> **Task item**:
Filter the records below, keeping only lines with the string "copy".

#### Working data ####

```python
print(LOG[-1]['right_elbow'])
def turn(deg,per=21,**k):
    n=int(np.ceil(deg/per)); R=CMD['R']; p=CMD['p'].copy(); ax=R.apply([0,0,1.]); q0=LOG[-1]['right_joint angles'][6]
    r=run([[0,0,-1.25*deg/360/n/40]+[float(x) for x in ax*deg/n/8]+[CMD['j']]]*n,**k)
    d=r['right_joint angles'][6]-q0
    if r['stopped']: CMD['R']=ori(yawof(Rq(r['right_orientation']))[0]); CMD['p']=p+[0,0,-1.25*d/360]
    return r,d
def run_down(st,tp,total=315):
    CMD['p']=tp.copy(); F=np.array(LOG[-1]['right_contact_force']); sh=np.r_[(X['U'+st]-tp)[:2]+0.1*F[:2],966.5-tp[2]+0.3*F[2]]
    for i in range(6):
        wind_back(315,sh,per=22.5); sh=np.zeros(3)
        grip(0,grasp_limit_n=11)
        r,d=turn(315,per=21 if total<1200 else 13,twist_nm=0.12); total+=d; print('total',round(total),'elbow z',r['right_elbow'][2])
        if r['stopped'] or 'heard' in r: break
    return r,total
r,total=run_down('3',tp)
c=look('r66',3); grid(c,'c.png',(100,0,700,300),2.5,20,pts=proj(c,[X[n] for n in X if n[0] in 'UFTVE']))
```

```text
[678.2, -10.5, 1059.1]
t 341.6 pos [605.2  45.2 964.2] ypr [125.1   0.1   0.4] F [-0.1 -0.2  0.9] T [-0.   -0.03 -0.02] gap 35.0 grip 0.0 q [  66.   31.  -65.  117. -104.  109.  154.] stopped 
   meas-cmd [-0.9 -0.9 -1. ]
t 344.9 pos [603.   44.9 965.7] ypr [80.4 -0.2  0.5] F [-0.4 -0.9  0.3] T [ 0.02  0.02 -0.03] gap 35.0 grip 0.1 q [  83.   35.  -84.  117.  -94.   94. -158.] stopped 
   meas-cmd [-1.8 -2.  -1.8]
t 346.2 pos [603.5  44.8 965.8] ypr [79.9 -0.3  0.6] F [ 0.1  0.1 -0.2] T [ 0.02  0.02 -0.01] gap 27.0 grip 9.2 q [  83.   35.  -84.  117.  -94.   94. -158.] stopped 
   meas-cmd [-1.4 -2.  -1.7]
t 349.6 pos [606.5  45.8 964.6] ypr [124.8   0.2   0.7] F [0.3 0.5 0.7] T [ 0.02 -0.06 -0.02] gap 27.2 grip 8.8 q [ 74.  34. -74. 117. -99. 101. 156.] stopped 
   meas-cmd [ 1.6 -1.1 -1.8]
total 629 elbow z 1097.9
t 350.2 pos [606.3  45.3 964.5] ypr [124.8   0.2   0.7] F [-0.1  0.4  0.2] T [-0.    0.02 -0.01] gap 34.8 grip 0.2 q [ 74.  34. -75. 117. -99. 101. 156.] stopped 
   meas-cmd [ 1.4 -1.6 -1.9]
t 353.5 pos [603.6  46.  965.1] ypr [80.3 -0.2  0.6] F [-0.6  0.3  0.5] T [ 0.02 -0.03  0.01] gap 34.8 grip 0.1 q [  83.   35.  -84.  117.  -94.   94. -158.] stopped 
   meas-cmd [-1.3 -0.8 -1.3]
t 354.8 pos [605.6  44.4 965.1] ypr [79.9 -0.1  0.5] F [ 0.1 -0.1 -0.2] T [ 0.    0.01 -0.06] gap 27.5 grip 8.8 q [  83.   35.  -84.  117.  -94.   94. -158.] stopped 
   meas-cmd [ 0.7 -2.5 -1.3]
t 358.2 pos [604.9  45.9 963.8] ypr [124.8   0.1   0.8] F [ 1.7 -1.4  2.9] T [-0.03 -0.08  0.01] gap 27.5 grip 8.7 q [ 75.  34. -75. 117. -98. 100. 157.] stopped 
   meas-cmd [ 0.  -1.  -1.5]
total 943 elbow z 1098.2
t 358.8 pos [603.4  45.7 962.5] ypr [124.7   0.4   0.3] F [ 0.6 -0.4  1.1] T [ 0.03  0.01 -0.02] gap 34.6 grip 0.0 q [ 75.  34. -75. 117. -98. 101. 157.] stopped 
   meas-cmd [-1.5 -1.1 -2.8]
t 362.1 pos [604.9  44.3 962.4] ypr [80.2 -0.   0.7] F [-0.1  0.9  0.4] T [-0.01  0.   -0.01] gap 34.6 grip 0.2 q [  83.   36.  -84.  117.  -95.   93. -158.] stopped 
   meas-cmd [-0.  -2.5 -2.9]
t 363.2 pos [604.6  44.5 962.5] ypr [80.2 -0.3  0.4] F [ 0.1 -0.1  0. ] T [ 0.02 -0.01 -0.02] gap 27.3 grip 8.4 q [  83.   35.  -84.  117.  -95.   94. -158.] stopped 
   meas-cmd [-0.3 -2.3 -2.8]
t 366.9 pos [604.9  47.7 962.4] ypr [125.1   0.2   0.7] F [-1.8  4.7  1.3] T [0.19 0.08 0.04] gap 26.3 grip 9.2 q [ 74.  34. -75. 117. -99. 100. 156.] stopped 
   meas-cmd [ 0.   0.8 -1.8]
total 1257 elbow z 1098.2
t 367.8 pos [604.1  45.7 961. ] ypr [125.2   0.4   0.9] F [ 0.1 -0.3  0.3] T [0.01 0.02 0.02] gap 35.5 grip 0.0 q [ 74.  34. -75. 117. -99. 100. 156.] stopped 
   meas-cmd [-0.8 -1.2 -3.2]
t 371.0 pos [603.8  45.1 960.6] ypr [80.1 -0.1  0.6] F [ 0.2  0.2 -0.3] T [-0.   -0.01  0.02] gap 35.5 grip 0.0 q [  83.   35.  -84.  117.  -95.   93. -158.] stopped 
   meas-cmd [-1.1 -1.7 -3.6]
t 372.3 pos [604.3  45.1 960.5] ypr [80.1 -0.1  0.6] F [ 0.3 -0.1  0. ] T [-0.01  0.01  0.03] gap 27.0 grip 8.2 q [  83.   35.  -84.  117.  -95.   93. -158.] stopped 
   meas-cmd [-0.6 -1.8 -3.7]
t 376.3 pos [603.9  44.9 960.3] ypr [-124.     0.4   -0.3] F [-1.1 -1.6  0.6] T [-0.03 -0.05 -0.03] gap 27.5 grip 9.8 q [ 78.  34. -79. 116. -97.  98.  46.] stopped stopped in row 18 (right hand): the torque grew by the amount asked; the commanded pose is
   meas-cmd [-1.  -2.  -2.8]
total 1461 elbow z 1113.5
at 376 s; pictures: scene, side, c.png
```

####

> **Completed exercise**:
    n=int(np.ceil(deg/per)); R=CMD['R']; p=CMD['p'].copy(); ax=R.apply([0,0,1.]); q0=LOG[-1]['right_joint angles'][6]
    CMD['p']=tp.copy(); F=np.array(LOG[-1]['right_contact_force']); sh=np.r_[(X['U'+st]-tp)[:2]+0.1*F[:2],966.5-tp[2]+0.3*F[2]]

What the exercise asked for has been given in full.